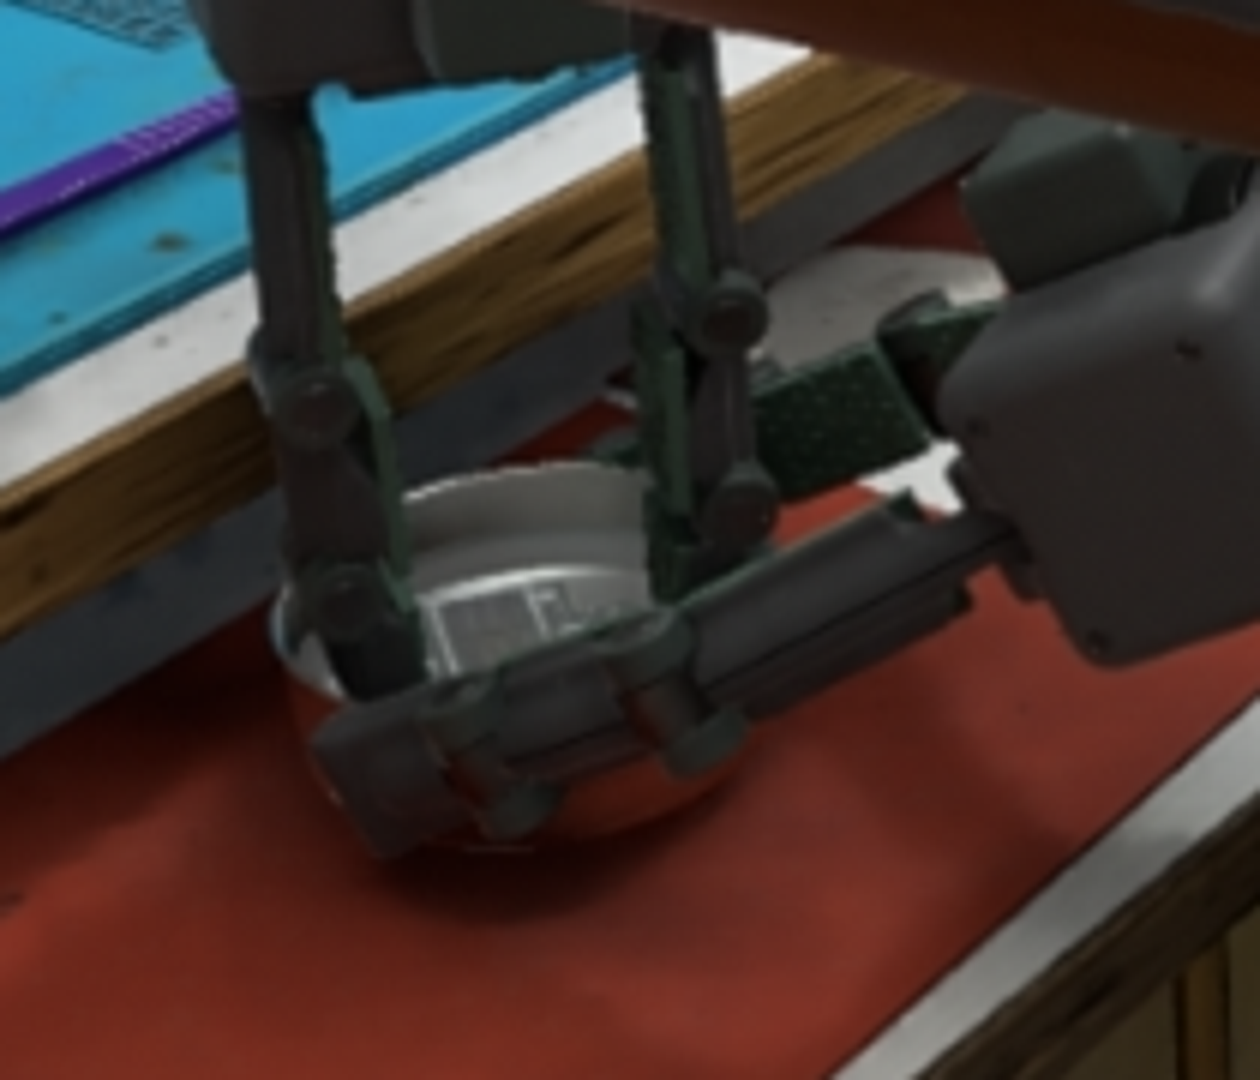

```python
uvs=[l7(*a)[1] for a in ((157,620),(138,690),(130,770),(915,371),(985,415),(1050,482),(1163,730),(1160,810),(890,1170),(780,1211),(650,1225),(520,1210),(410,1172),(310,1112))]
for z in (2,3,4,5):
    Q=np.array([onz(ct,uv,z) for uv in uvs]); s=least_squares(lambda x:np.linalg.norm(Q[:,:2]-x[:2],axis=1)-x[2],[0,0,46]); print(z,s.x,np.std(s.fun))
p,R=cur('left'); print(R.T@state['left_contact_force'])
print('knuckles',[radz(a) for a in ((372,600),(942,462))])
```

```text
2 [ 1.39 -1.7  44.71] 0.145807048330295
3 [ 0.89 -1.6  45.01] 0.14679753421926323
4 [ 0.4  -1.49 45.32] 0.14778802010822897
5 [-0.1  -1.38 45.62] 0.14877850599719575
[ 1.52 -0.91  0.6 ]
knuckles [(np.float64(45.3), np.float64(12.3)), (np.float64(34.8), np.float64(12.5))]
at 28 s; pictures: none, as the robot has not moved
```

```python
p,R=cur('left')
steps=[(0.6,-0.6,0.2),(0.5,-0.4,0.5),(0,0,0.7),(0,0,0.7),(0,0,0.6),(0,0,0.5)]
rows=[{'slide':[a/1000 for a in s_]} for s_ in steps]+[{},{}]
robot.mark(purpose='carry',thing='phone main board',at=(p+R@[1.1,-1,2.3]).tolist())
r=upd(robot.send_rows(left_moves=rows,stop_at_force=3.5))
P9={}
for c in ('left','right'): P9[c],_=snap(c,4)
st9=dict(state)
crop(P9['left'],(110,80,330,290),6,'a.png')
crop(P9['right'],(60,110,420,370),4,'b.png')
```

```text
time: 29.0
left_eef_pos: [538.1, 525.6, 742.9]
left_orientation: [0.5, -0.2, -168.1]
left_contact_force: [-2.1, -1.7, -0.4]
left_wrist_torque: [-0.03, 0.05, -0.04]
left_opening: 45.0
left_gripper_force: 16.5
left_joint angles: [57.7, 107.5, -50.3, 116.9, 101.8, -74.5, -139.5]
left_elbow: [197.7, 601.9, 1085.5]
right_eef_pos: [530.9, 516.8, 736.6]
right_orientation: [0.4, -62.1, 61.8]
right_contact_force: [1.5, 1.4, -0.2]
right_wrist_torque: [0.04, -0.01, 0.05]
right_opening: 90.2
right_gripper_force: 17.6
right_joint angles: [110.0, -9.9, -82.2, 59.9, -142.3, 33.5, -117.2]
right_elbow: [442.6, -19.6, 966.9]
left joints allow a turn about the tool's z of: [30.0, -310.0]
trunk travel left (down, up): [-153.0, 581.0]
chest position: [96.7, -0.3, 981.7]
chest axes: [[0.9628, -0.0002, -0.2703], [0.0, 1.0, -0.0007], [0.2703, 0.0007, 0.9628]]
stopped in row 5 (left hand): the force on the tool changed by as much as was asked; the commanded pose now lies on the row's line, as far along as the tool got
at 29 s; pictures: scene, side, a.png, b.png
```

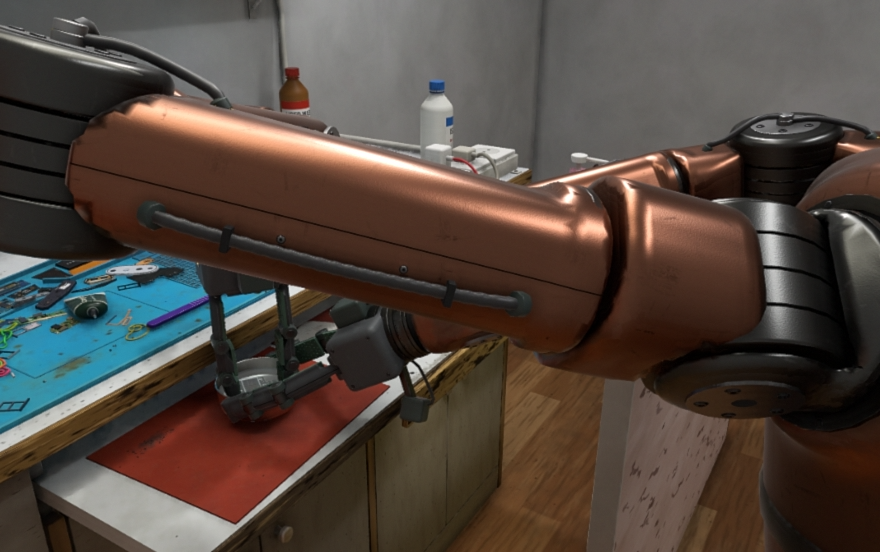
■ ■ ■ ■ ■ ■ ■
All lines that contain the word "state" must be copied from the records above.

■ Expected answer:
p,R=cur('left'); print(R.T@state['left_contact_force'])
st9=dict(state)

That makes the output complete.